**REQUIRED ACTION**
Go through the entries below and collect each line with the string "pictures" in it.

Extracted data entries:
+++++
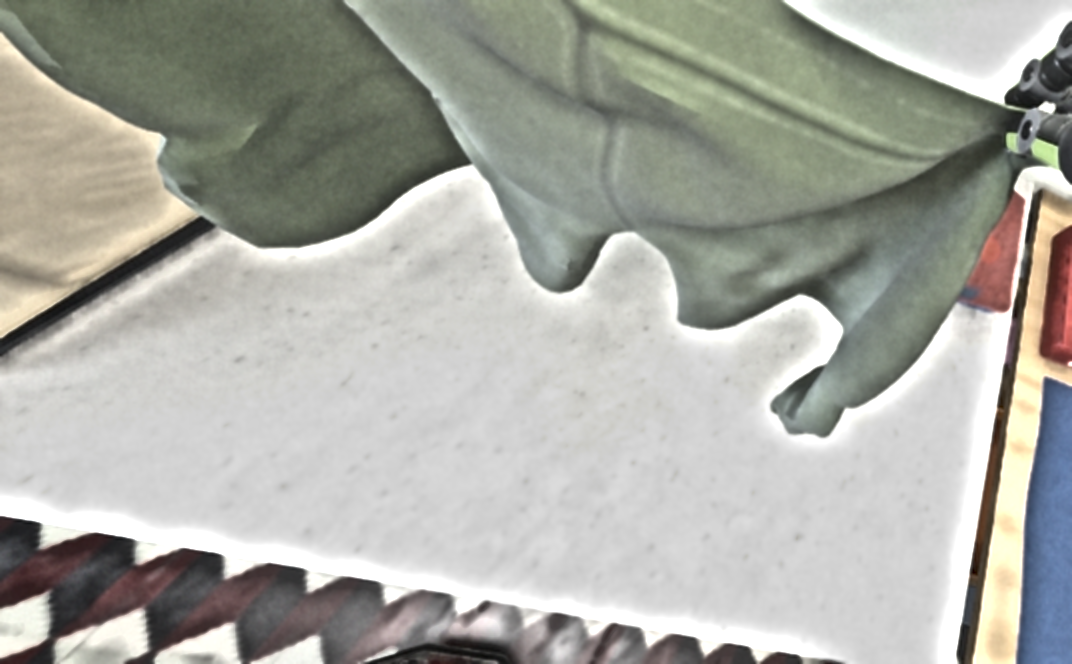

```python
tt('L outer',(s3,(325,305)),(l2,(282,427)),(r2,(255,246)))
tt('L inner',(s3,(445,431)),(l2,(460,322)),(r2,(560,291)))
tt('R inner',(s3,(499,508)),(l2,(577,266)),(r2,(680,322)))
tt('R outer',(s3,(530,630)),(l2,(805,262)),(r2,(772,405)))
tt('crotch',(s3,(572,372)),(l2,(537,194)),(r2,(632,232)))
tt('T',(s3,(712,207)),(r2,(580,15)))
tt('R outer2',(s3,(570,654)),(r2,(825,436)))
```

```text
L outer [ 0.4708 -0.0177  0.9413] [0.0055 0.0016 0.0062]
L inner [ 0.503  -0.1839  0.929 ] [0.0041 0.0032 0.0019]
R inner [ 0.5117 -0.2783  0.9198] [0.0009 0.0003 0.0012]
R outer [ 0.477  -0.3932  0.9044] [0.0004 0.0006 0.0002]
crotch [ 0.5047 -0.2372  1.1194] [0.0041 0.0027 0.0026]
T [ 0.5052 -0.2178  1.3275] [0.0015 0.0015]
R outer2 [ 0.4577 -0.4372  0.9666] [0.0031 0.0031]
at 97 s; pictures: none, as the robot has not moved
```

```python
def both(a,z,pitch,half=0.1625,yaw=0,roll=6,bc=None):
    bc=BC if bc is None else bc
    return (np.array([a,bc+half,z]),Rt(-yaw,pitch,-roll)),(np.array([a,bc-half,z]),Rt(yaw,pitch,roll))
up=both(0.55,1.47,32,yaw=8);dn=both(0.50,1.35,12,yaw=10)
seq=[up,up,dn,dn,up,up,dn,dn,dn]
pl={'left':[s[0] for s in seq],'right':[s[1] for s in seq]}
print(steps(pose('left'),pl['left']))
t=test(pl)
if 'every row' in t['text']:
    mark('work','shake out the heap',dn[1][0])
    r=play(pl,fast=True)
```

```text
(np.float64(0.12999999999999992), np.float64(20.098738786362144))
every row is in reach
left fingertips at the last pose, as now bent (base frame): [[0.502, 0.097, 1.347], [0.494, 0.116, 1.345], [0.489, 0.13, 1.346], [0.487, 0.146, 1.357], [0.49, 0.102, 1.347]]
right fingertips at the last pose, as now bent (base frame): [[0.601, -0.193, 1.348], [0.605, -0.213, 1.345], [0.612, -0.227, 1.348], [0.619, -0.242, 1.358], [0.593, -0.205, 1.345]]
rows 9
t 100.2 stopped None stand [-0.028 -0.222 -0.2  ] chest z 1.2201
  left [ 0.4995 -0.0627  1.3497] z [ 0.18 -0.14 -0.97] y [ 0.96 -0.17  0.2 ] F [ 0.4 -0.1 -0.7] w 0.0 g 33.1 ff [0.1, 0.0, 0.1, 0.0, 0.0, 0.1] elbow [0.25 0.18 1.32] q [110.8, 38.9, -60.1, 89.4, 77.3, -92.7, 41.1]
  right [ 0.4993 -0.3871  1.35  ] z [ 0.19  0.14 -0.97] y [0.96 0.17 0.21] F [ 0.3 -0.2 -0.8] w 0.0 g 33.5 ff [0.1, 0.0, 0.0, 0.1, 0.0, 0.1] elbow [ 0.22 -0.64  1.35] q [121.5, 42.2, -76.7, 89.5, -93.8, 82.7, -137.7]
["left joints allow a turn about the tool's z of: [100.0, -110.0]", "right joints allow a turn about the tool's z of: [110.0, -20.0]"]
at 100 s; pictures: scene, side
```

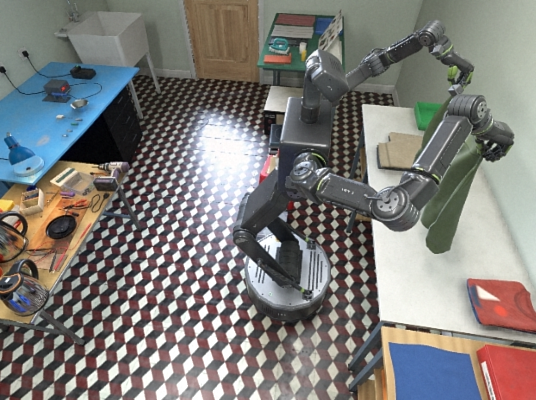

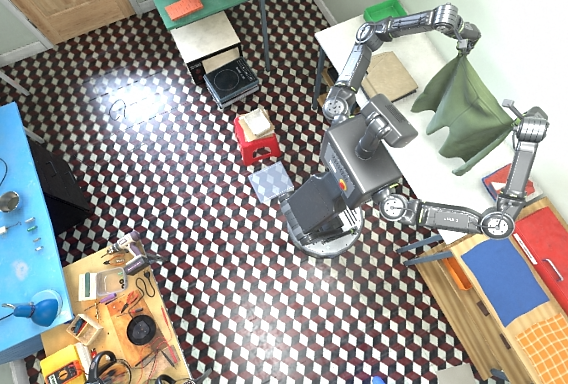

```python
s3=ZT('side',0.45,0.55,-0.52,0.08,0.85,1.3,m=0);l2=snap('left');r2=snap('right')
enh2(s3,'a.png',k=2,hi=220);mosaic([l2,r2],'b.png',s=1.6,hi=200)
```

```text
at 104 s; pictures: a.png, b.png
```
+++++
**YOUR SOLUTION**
at 97 s; pictures: none, as the robot has not moved
at 100 s; pictures: scene, side
at 104 s; pictures: a.png, b.png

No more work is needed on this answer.